Christmas was always the best time of year for my sisters and I. Christmas was the one time of year that we knew, without a doubt, that Uncle Bill would be coming to visit. Uncle Bill, my mother's brother, so full of energy, stories, excitement, fun. How we loved it when he came to visit. Christmas was the only time of year that we ever saw him, except the one year he came up for Uncle Kurt's wedding in the summer. Christmas was so much more magical because of Uncle Bill; so was the wedding, come to think of it. He constantly made us laugh with his crazy stories and outlandish ideas. He would spend tons of time with us. Shopping, going to the movies, playing, or just sitting down for a chat.
In high school Grandma became very ill so, Uncle Bill moved back to Boise in order to help with her care. We couldn't believe how lucky we could be, to have Uncle Bill there all the time. He took care of Grandma but, he made it his mission to take care of Mom, my sisters, and me. He did work around the house. He taught me how to drive. He did anything he could think of that would be helpful to us.
When Grandma died things went a bit crazy. I had never realized that she was truly the glue that held my mother's family together. A huge, ridiculous family fight erupted that I still do not understand. In short, it was a mess and it ended with Uncle Bill not speaking to anybody in the family, especially my sisters and I. This lasted years, and years; somewhere around 10, I believe.
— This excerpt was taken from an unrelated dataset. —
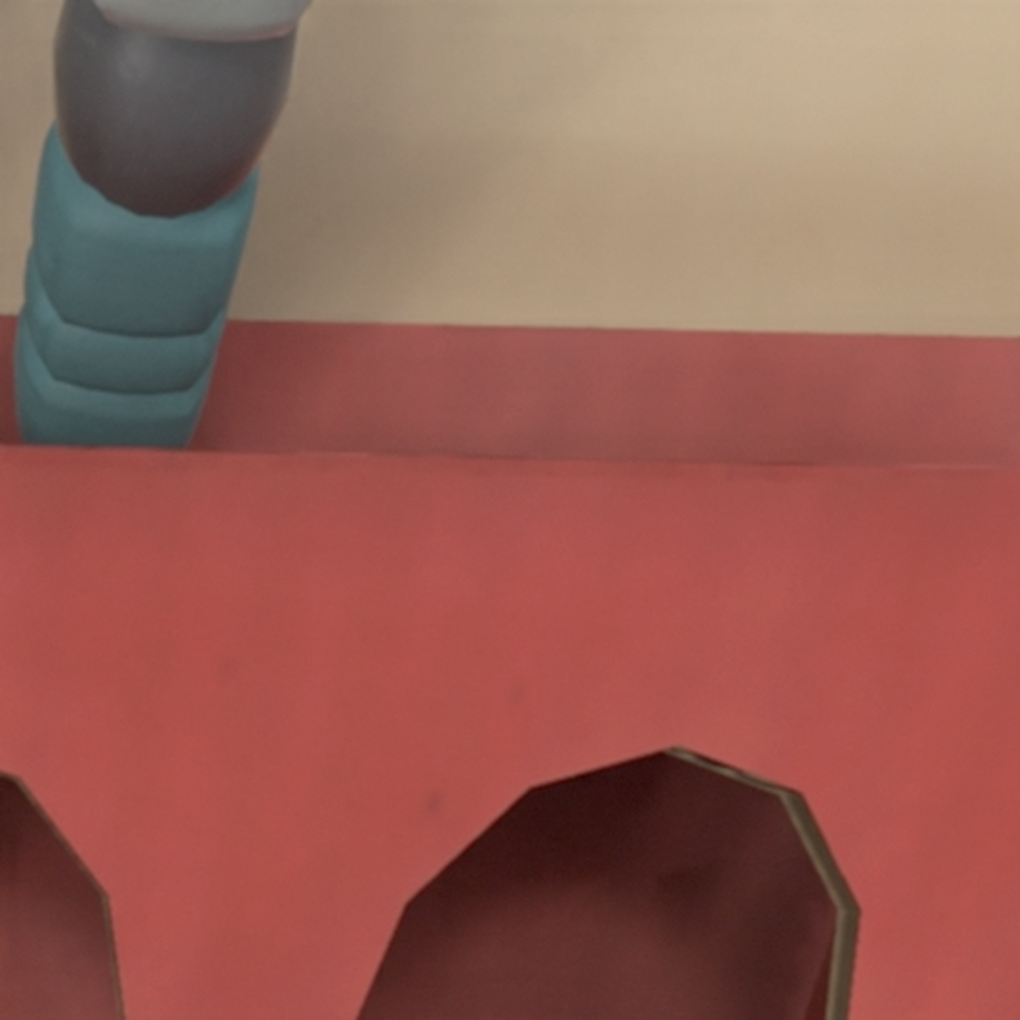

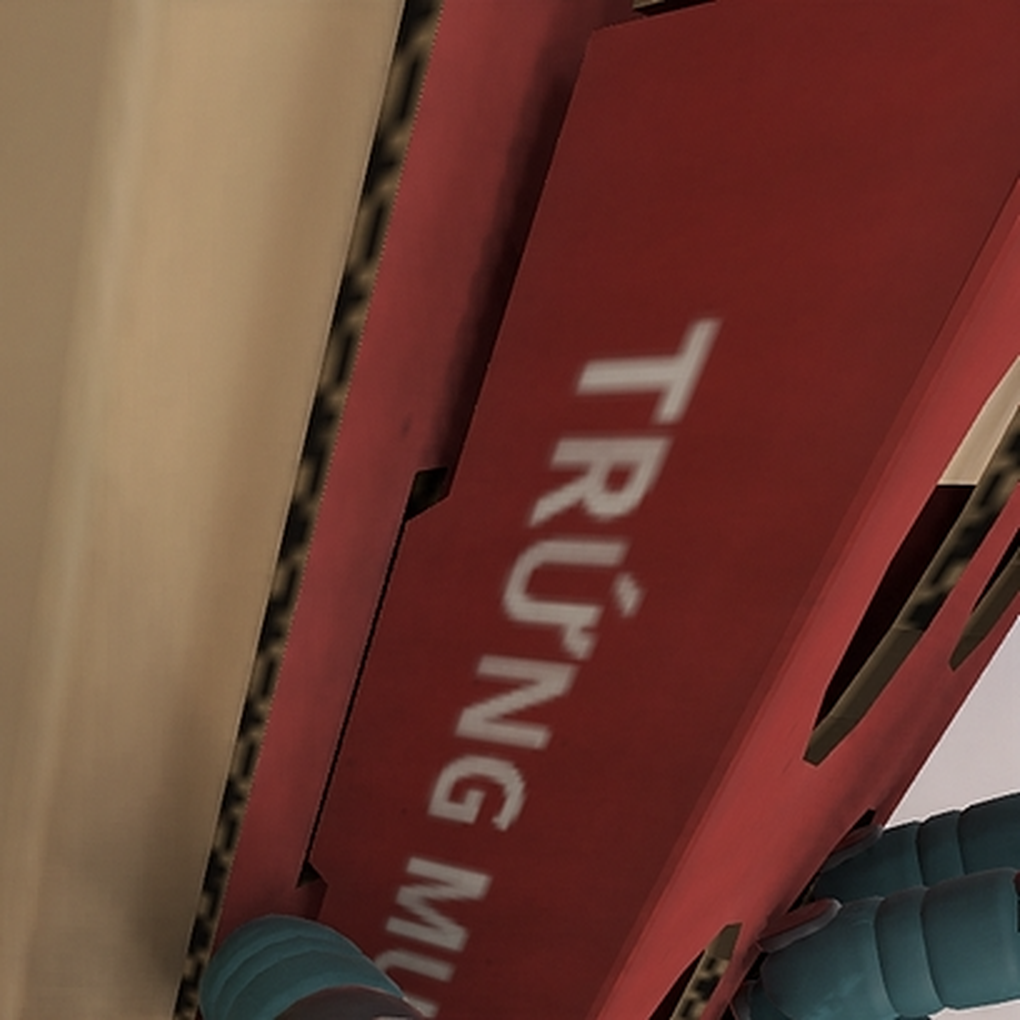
Uncle Bill, I missed you so much during those years. I missed your love, your advice, your smile, your laughter, your stories, your crazy ideas. I missed having you in my life.

Just under 2 years ago, Uncle Bill was diagnosed with cancer. In the time since his diagnoses, Uncle Bill has shed his bitter, angry attitudes and returned to the man I remember from Christmas' growing up.
I didn't realize how much I missed him and how much I wanted my children to know him until we all saw him for the first time in many years this summer. He had not even met 3 of the 4 kiddos before then. It was amazing to watch him with my children. He was just as I remembered him. And they loved him so much. I so wanted him to get to know my family, to see how wonderful they all are. I wanted him to see how blessed I have been. To see that life has turned out more than okay for me. We were not able to spend as much time with him as I would have liked, though.
Now, months later, Uncle Bill's health has deteriorated. He is in a great deal of pain and the cancer, while not spreading, is growing. His doctor says he does not have much time left, whatever that means. I find myself thinking of him endlessly and praying for him always. I cannot seem to get him off my mind.
Even in his pain and illness, he has ambitious ideas of finishing projects and traveling. He would like to travel to Texas and then to Florida to visit my sisters and me. I would love to show him my home, take him to a hockey game, share with him the people, the things, the places I love. But, I know that it is most likely that I will not be able to see him again. I am sad. I wish I could sit with him for a time and talk to him about God, to learn about his beliefs and share mine with him, to tell him about myself and my family, to hear his thoughts, his stories, his ideas and ambitions. Just one evening, Uncle Bill and me, talking like we used to, once upon a time.

Uncle Bill, I missed you all those years. I am so thankful for the short time we had this summer. I will miss you tremendously when you are gone.

1 comments:

CC said...

Steph, I can't tell you how sad I am to hear that about your uncle. I know this has already been hard to bear, I hate to think of it getting harder. Please let me know if I can do anything for you. I love you!